We are a living compilation
of unending unrecorded chatterbox music, staccato struck notes and pianissimo emotions
and here's the inescapable prize we each win
we get to listen to ourselves over and over and over again
talking ourselves into and out of our dreams and backwards and forwards from what we're trying to say even when we don't do what we know we can or don't say what we mean.

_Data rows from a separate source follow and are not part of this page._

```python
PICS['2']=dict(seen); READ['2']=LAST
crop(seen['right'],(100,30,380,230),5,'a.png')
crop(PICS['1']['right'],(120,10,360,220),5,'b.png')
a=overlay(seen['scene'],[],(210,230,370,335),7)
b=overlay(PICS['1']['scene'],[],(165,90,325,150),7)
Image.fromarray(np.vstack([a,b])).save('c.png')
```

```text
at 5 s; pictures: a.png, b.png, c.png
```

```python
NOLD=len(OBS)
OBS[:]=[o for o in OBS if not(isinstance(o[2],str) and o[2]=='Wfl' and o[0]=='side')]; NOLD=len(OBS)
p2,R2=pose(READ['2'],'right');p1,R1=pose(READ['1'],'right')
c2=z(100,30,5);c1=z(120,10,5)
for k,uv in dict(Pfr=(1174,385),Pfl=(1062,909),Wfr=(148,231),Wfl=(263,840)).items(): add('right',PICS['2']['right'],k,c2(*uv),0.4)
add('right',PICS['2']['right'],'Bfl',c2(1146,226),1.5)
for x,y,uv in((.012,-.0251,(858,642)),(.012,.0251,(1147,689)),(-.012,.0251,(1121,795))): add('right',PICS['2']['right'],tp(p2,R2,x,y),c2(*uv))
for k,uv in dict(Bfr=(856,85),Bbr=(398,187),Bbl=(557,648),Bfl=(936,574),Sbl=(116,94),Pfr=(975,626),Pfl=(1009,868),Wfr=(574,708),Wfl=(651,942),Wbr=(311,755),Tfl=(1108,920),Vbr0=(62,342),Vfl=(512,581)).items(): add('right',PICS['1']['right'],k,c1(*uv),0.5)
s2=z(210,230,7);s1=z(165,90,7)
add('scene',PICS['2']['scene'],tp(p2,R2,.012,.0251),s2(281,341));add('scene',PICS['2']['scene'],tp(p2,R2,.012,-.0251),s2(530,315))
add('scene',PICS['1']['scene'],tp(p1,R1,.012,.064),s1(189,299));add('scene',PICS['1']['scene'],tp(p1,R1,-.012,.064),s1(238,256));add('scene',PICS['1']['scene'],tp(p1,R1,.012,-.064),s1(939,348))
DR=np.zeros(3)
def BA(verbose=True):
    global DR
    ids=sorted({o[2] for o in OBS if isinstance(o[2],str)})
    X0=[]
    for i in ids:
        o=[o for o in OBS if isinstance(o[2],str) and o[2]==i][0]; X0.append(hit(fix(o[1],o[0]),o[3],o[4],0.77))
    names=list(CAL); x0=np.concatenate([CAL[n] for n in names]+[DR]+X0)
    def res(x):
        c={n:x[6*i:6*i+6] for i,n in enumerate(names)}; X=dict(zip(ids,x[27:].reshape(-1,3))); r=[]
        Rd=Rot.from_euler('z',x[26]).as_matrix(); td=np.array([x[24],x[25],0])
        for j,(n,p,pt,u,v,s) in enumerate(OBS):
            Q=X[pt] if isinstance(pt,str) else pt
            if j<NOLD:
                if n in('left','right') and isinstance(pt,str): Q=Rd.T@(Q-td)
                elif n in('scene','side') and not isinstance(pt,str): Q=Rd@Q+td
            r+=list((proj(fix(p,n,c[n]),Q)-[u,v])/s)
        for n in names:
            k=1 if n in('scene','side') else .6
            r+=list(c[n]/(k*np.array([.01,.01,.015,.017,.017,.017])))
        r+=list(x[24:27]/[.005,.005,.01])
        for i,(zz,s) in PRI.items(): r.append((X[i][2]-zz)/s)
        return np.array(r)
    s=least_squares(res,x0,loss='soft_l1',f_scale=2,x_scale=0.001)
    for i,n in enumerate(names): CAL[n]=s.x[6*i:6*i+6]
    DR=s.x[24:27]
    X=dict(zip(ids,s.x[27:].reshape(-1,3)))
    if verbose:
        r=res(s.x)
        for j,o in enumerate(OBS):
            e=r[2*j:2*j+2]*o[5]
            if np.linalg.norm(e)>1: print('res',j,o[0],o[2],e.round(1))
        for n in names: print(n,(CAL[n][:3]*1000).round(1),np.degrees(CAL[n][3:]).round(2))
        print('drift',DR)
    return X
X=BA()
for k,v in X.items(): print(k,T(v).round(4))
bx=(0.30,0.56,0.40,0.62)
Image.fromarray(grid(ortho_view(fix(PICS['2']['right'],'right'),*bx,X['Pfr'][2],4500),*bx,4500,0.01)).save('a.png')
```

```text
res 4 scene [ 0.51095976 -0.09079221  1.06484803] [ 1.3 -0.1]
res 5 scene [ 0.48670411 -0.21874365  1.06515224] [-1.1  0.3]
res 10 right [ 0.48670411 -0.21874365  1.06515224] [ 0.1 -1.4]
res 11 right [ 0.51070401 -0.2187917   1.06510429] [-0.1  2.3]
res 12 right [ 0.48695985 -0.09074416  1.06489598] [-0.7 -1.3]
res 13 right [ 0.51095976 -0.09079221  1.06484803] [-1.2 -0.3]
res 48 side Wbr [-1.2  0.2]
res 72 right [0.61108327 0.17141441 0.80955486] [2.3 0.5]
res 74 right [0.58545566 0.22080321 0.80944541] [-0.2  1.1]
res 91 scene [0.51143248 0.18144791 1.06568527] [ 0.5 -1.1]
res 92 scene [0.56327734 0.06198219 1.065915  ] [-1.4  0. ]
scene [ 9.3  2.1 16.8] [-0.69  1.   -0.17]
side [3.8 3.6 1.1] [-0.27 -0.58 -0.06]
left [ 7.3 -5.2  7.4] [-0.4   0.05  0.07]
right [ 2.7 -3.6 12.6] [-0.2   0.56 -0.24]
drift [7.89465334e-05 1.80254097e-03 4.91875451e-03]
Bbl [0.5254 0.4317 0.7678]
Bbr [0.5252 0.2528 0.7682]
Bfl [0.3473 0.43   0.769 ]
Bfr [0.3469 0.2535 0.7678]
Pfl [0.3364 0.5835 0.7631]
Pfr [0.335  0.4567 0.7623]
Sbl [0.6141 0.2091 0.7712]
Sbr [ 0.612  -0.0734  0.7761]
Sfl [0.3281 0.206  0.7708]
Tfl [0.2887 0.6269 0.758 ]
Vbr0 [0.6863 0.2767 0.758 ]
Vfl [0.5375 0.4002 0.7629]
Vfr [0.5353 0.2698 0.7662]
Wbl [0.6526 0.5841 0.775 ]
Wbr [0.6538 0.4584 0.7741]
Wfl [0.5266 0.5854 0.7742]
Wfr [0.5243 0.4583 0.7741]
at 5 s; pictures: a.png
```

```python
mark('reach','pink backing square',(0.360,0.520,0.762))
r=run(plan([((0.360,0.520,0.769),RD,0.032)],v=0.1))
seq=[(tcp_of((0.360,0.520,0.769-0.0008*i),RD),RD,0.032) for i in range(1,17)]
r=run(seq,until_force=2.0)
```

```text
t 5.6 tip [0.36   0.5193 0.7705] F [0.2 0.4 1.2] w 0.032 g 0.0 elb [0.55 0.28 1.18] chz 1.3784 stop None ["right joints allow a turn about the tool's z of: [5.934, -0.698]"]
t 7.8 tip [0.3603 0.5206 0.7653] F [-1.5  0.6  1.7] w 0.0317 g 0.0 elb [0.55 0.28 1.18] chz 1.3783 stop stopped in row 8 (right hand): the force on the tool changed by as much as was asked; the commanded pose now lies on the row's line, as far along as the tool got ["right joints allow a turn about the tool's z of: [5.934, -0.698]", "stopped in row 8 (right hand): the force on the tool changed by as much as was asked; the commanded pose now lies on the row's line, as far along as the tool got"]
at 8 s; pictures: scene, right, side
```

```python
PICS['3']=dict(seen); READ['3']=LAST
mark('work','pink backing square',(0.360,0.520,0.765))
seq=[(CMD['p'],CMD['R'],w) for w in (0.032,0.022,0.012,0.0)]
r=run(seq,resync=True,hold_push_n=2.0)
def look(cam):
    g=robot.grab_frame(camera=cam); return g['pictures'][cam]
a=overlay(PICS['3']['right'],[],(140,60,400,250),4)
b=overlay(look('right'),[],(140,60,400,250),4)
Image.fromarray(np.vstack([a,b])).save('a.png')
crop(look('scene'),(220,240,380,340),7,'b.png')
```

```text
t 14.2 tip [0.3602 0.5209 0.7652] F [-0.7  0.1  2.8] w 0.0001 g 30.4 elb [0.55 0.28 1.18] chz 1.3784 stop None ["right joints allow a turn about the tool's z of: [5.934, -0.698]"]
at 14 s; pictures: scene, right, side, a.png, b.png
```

We get to listen to the voice saying go
telling us to open the heavy door and pick up today's snow
melt our costume like cold snowflakes on our tongue
face up to the sun
letting out what's in and letting down what's up and breaking through what our walls won't let us shut up or shout into breathless air
from way up there
something's calling your name, beckoning you to speak the music you write and express the punctuation in your brain because every thought ends with a question and every statement starts with a comma, every blank space has an answer and every answer rights a wrong or writes a book or finishes an argument or begins a debate or becomes a song
the one you sing to yourself at the top of your shower lungs when there's no one around or the one that lulls you to sleep when your whole world crashes down.

But here's what we must do. Each one of us. To listen to our soft streams, our trickling thoughts and our voice and our ideas
then give them an outlet to be expressed and shared
maybe just upon paper or sung into the air
or between spaces between backroom confession walls or inside the ear shot distance of a 2AM long distance phone call
to a lover, or a friend, or a daughter, or a father or to that person you never told
what they really mean to you
so you quick use every courageous muscle you can
before you talk yourself into missing your chance.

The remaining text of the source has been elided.